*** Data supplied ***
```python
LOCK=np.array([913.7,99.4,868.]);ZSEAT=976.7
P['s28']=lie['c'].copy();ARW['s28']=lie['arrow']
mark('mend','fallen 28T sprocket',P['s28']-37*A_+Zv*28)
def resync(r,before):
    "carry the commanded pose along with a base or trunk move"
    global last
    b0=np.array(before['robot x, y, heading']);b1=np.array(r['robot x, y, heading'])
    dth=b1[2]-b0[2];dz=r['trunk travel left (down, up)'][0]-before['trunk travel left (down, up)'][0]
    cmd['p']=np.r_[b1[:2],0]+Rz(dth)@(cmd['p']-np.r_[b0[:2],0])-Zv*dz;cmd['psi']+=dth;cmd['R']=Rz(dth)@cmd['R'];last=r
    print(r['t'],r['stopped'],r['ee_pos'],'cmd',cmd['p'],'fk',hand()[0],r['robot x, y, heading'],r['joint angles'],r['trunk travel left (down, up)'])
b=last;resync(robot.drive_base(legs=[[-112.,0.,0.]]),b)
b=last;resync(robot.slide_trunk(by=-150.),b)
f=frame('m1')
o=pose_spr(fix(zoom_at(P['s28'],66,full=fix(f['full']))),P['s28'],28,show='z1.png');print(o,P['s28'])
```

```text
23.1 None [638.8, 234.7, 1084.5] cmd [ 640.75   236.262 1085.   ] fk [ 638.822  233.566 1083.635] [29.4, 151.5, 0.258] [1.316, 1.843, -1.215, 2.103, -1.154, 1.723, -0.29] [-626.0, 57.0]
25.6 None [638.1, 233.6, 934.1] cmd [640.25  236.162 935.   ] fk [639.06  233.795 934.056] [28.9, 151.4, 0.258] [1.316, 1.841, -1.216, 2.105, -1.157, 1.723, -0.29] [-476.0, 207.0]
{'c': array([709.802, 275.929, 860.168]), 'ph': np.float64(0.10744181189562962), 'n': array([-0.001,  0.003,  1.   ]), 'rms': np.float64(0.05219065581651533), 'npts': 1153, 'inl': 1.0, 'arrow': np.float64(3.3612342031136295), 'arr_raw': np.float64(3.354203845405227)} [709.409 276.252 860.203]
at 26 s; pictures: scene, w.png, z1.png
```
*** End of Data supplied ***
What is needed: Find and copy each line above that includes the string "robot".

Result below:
    b0=np.array(before['robot x, y, heading']);b1=np.array(r['robot x, y, heading'])
    print(r['t'],r['stopped'],r['ee_pos'],'cmd',cmd['p'],'fk',hand()[0],r['robot x, y, heading'],r['joint angles'],r['trunk travel left (down, up)'])
b=last;resync(robot.drive_base(legs=[[-112.,0.,0.]]),b)
b=last;resync(robot.slide_trunk(by=-150.),b)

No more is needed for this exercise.